“Todos os nossos problemas
ambientais se tornam mais fáceis de resolver com menos pessoas e mais difíceis
e, em última instância, impossíveis de resolver com cada vez mais pessoas” -
David Attenborough.
O mundo está ficando cada vez
mais urbanizado, tanto em termos absolutos, quanto em termos relativos.
População urbana era de 750 milhões de habitantes em 1950, representando 29,6%
da população total. Em 2008, a população urbana global chegou a 3,4 bilhões de
habitantes, representando 50% da população total. A partir desta data o mundo
passou a ter maioria da população vivendo em cidades.
O processo de urbanização já
trouxe muitos ganhos históricos, mas poderá trazer vantagens ainda maiores nas
próximas décadas. As transições urbana e demográfica são dois fenômenos
fundamentais da modernidade e acontecem de forma sincrônica, como mostraram
Martine, Alves e Cavenaghi (2013).
Também de forma sincrônica
ocorrem o processo de modernização e de aquecimento global.

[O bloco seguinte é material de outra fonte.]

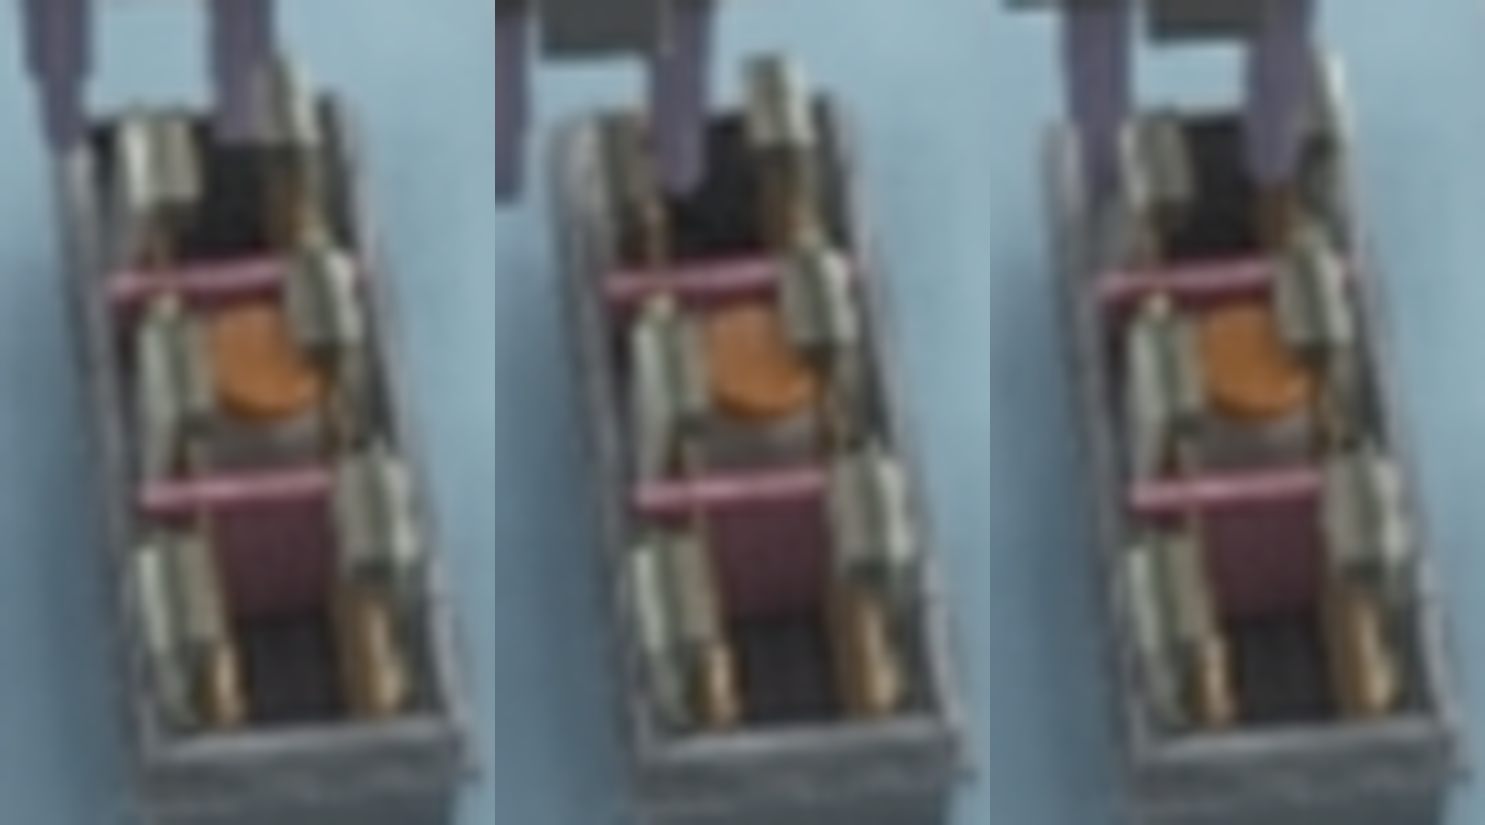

Entre 1770 e 2020,
a economia global cresceu 135 vezes, a população mundial cresceu 9,2 vezes e a
renda per capita cresceu 15 vezes. Este crescimento demoeconômico foi maior do
que o de todo o período dos 200 mil anos anteriores, desde o surgimento do Homo
sapiens. Mas todo o crescimento e enriquecimento humano ocorreu às custas do
desequilíbrio climático que prevaleceu no Holoceno (últimos 12 mil anos).
Em função do crescimento das
atividades antrópicas, as emissões globais de CO2 que estavam em 2
bilhões de toneladas em 1900, passaram para 6 bilhões de toneladas em 1950,
chegaram a 25 bilhões de toneladas no ano 2000 e atingiram 37 bilhões de
toneladas em 2019. A concentração de CO2 na atmosfera que permaneceu
abaixo de 280 partes por milhão (ppm) durante todo o Holoceno, subiu
rapidamente após a Revolução Industrial e Energética. A concentração de CO2
chegou a 300 ppm em 1920, atingiu 317 ppm em março de 1960 e pulou para 417 ppm
em maio de 2020. Em consequência do efeito estufa, as temperaturas do Planeta
estão subindo e acelerando as mudanças climáticas e seus efeitos danosos sobre
a vida na Terra.
Indubitavelmente, o mundo vai
ter um grande crescimento urbano até 2050 e também terá um aumento do
aquecimento global. Mas a questão que se coloca é a seguinte: é melhor
enfrentar os desafios do crescimento populacional na cidade ou no campo?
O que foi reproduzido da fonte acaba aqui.